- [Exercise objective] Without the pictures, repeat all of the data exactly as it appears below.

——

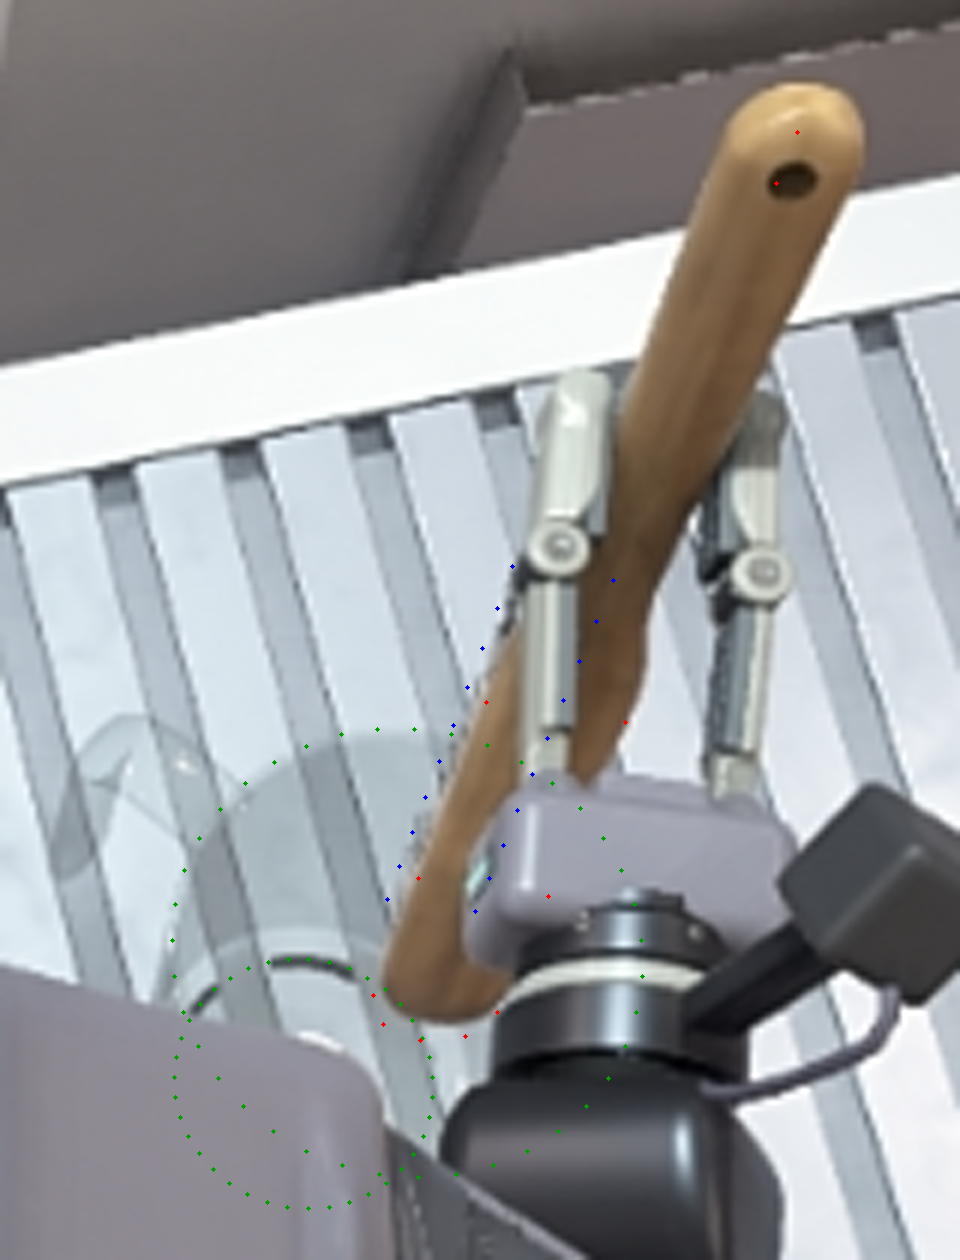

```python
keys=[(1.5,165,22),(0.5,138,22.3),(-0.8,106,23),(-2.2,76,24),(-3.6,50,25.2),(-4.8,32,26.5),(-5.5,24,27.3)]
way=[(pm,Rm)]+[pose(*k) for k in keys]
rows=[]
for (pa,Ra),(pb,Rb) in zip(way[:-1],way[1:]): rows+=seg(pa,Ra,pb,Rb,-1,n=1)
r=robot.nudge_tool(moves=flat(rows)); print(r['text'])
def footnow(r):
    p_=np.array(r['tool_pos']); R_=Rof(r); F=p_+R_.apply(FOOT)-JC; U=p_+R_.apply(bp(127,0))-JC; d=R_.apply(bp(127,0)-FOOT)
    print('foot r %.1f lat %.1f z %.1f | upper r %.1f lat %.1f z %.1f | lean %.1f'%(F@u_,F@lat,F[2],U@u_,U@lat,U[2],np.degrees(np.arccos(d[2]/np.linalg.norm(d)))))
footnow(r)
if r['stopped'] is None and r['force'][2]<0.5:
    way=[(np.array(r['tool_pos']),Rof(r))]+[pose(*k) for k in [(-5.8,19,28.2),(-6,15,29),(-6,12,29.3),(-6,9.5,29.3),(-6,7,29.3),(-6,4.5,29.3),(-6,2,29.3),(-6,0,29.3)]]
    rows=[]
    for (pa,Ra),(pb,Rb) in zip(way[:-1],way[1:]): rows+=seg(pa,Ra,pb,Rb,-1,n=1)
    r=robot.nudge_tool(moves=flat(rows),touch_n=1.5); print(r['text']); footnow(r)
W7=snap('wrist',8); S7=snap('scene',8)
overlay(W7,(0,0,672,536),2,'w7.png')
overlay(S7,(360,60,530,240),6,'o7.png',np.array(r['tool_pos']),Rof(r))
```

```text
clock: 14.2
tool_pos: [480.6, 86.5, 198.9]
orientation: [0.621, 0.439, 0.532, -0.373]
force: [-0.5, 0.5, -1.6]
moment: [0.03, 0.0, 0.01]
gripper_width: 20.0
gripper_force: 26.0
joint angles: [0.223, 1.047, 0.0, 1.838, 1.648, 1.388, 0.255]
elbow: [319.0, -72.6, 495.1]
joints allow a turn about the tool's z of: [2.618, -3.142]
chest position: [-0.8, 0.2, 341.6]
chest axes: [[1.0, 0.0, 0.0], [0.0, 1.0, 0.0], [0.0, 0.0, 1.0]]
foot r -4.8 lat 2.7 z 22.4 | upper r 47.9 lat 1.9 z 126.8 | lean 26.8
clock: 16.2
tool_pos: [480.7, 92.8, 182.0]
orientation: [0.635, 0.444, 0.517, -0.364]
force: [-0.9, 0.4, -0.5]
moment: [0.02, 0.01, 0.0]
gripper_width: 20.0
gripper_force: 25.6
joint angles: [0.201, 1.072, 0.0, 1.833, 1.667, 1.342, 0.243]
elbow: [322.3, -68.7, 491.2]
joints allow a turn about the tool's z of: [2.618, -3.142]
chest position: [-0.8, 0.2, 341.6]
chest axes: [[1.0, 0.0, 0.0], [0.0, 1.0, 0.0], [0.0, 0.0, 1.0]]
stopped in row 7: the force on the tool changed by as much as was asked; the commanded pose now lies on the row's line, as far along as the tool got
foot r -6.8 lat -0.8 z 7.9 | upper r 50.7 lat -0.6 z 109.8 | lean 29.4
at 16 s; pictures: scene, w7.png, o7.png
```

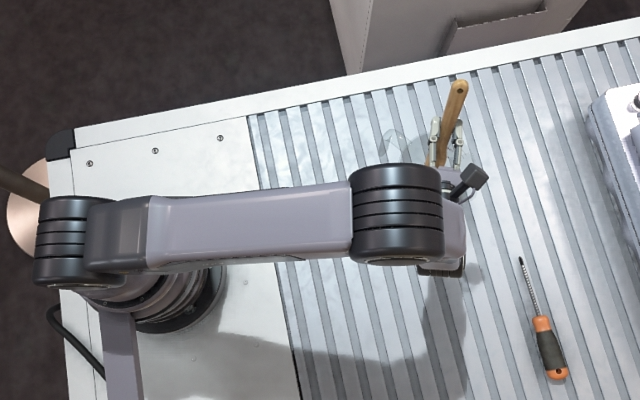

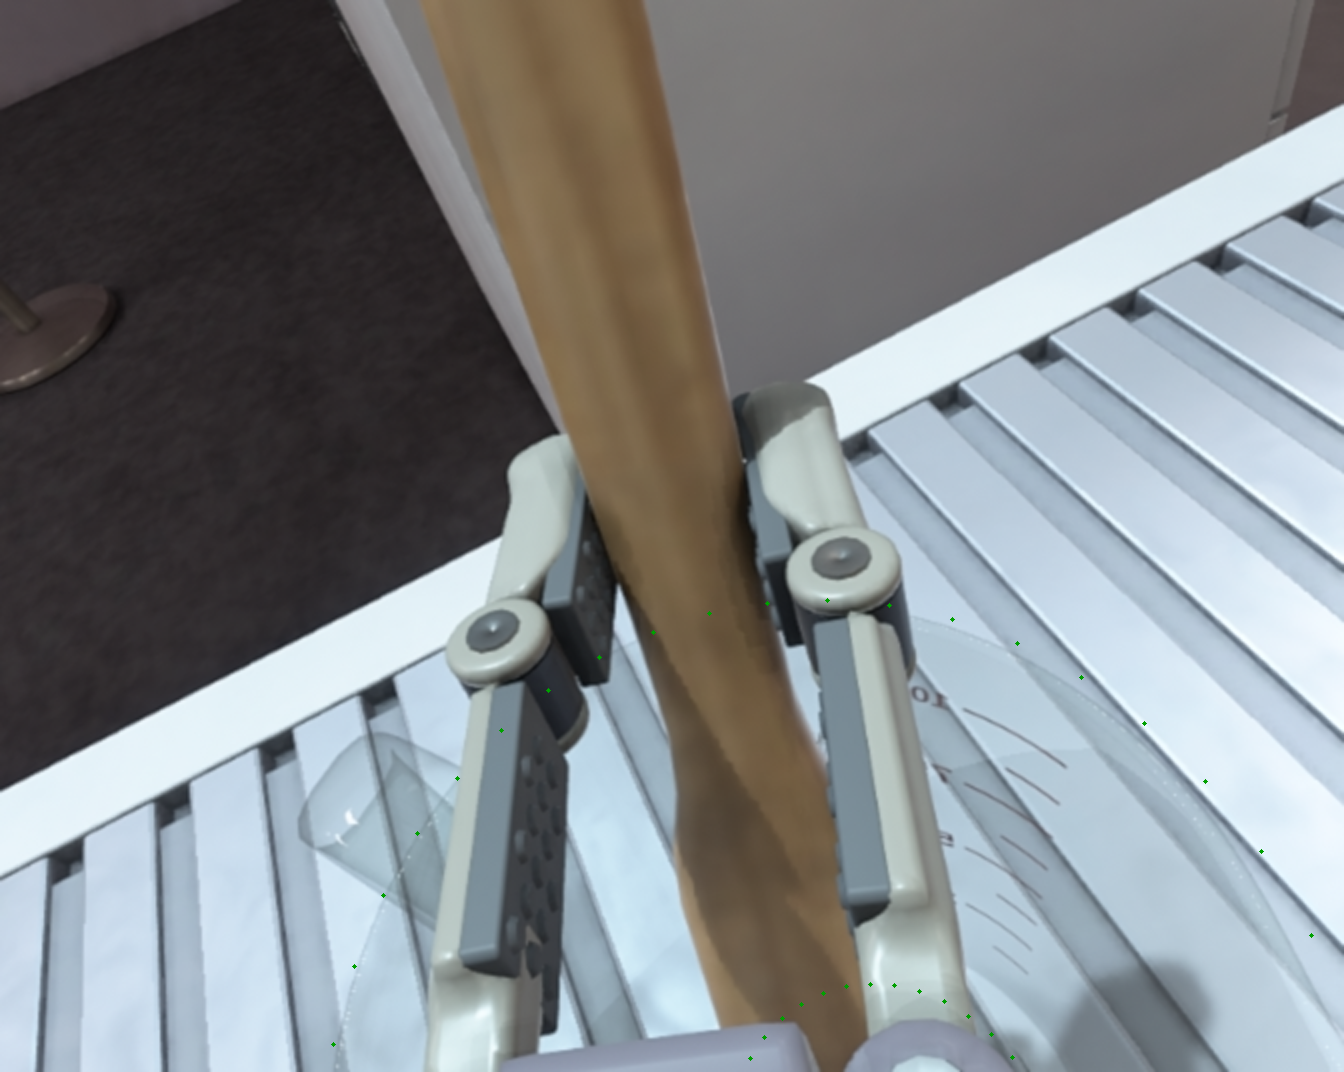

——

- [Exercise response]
```python
keys=[(1.5,165,22),(0.5,138,22.3),(-0.8,106,23),(-2.2,76,24),(-3.6,50,25.2),(-4.8,32,26.5),(-5.5,24,27.3)]
way=[(pm,Rm)]+[pose(*k) for k in keys]
rows=[]
for (pa,Ra),(pb,Rb) in zip(way[:-1],way[1:]): rows+=seg(pa,Ra,pb,Rb,-1,n=1)
r=robot.nudge_tool(moves=flat(rows)); print(r['text'])
def footnow(r):
    p_=np.array(r['tool_pos']); R_=Rof(r); F=p_+R_.apply(FOOT)-JC; U=p_+R_.apply(bp(127,0))-JC; d=R_.apply(bp(127,0)-FOOT)
    print('foot r %.1f lat %.1f z %.1f | upper r %.1f lat %.1f z %.1f | lean %.1f'%(F@u_,F@lat,F[2],U@u_,U@lat,U[2],np.degrees(np.arccos(d[2]/np.linalg.norm(d)))))
footnow(r)
if r['stopped'] is None and r['force'][2]<0.5:
    way=[(np.array(r['tool_pos']),Rof(r))]+[pose(*k) for k in [(-5.8,19,28.2),(-6,15,29),(-6,12,29.3),(-6,9.5,29.3),(-6,7,29.3),(-6,4.5,29.3),(-6,2,29.3),(-6,0,29.3)]]
    rows=[]
    for (pa,Ra),(pb,Rb) in zip(way[:-1],way[1:]): rows+=seg(pa,Ra,pb,Rb,-1,n=1)
    r=robot.nudge_tool(moves=flat(rows),touch_n=1.5); print(r['text']); footnow(r)
W7=snap('wrist',8); S7=snap('scene',8)
overlay(W7,(0,0,672,536),2,'w7.png')
overlay(S7,(360,60,530,240),6,'o7.png',np.array(r['tool_pos']),Rof(r))
```

```text
clock: 14.2
tool_pos: [480.6, 86.5, 198.9]
orientation: [0.621, 0.439, 0.532, -0.373]
force: [-0.5, 0.5, -1.6]
moment: [0.03, 0.0, 0.01]
gripper_width: 20.0
gripper_force: 26.0
joint angles: [0.223, 1.047, 0.0, 1.838, 1.648, 1.388, 0.255]
elbow: [319.0, -72.6, 495.1]
joints allow a turn about the tool's z of: [2.618, -3.142]
chest position: [-0.8, 0.2, 341.6]
chest axes: [[1.0, 0.0, 0.0], [0.0, 1.0, 0.0], [0.0, 0.0, 1.0]]
foot r -4.8 lat 2.7 z 22.4 | upper r 47.9 lat 1.9 z 126.8 | lean 26.8
clock: 16.2
tool_pos: [480.7, 92.8, 182.0]
orientation: [0.635, 0.444, 0.517, -0.364]
force: [-0.9, 0.4, -0.5]
moment: [0.02, 0.01, 0.0]
gripper_width: 20.0
gripper_force: 25.6
joint angles: [0.201, 1.072, 0.0, 1.833, 1.667, 1.342, 0.243]
elbow: [322.3, -68.7, 491.2]
joints allow a turn about the tool's z of: [2.618, -3.142]
chest position: [-0.8, 0.2, 341.6]
chest axes: [[1.0, 0.0, 0.0], [0.0, 1.0, 0.0], [0.0, 0.0, 1.0]]
stopped in row 7: the force on the tool changed by as much as was asked; the commanded pose now lies on the row's line, as far along as the tool got
foot r -6.8 lat -0.8 z 7.9 | upper r 50.7 lat -0.6 z 109.8 | lean 29.4
at 16 s; pictures: scene, w7.png, o7.png
```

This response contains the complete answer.